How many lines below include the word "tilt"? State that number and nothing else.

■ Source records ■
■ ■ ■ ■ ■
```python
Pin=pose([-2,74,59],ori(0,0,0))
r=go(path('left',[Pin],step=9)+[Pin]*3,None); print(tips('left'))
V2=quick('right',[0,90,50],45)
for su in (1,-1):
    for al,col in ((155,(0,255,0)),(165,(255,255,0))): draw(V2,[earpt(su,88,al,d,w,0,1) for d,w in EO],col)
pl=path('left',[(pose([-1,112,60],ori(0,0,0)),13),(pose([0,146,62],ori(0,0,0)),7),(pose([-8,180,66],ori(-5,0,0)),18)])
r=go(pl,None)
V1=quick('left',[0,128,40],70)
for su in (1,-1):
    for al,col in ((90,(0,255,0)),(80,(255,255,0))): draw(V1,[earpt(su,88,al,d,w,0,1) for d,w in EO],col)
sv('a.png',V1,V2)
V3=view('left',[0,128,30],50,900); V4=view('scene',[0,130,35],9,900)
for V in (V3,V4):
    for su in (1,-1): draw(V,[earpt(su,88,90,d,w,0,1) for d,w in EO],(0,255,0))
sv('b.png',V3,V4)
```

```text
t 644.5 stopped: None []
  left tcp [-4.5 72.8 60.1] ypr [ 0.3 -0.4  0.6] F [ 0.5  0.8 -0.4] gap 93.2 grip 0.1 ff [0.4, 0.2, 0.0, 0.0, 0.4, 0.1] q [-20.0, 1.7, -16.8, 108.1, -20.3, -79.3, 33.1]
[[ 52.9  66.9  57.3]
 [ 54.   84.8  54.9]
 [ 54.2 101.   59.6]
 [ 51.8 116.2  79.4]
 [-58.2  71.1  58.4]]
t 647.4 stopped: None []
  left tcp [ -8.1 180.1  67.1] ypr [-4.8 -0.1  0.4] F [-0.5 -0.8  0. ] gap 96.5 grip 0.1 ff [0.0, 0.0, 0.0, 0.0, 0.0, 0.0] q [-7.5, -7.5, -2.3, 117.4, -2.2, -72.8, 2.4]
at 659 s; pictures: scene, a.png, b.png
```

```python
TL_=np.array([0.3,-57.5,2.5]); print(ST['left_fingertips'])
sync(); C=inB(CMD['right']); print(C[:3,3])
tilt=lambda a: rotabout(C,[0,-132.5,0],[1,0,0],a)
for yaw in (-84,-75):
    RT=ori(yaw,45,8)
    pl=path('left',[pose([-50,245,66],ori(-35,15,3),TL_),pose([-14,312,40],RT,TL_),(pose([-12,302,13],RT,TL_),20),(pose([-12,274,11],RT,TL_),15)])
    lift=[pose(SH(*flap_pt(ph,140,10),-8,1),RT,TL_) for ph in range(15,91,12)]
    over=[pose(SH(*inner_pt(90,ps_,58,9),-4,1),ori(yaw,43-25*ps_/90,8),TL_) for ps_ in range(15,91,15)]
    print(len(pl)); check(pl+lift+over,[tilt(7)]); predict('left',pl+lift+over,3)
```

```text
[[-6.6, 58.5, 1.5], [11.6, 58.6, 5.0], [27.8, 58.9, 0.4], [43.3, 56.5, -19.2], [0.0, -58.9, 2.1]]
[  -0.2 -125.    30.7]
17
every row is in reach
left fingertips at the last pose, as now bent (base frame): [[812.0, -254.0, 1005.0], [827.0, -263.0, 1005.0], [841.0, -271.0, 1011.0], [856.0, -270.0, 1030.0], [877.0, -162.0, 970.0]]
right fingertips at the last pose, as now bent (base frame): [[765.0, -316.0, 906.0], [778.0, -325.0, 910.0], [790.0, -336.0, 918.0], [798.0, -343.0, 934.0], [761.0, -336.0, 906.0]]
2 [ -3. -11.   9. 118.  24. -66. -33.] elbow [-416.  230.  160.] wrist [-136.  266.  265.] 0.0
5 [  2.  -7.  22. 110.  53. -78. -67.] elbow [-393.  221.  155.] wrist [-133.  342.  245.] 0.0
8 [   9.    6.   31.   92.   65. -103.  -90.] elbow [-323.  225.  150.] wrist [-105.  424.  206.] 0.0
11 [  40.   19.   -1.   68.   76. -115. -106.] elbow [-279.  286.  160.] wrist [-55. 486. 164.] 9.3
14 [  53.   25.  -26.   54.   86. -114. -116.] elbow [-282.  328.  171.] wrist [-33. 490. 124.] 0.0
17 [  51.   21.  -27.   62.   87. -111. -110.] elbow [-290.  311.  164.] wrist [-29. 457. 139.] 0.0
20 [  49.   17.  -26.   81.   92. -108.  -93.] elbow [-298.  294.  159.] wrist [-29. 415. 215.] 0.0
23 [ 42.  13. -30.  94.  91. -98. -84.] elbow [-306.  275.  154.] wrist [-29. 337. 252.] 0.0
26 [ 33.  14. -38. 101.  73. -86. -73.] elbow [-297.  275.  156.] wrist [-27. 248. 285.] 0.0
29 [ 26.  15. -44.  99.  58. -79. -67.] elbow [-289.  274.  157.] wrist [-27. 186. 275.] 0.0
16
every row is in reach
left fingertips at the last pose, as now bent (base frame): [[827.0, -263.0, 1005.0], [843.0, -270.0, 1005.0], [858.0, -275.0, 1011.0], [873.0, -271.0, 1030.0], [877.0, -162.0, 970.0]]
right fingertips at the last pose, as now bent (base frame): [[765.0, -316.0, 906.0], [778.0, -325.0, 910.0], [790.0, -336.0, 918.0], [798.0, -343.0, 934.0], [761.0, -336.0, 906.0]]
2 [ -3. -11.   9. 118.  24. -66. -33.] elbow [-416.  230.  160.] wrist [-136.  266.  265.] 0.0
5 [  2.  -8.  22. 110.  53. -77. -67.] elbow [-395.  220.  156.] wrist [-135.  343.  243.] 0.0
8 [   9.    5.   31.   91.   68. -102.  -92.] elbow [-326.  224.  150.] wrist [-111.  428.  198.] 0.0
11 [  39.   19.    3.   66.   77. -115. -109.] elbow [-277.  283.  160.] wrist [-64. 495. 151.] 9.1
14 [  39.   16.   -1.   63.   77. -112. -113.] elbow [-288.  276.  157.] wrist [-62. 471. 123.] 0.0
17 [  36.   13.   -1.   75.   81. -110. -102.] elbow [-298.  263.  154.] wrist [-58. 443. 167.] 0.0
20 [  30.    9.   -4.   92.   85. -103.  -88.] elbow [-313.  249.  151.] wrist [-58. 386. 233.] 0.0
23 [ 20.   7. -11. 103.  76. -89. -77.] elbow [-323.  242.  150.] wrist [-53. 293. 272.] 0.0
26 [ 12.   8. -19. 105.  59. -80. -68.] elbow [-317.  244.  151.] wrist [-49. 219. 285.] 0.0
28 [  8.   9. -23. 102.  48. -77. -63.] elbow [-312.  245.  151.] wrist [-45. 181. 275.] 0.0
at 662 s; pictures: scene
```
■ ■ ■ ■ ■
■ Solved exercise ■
2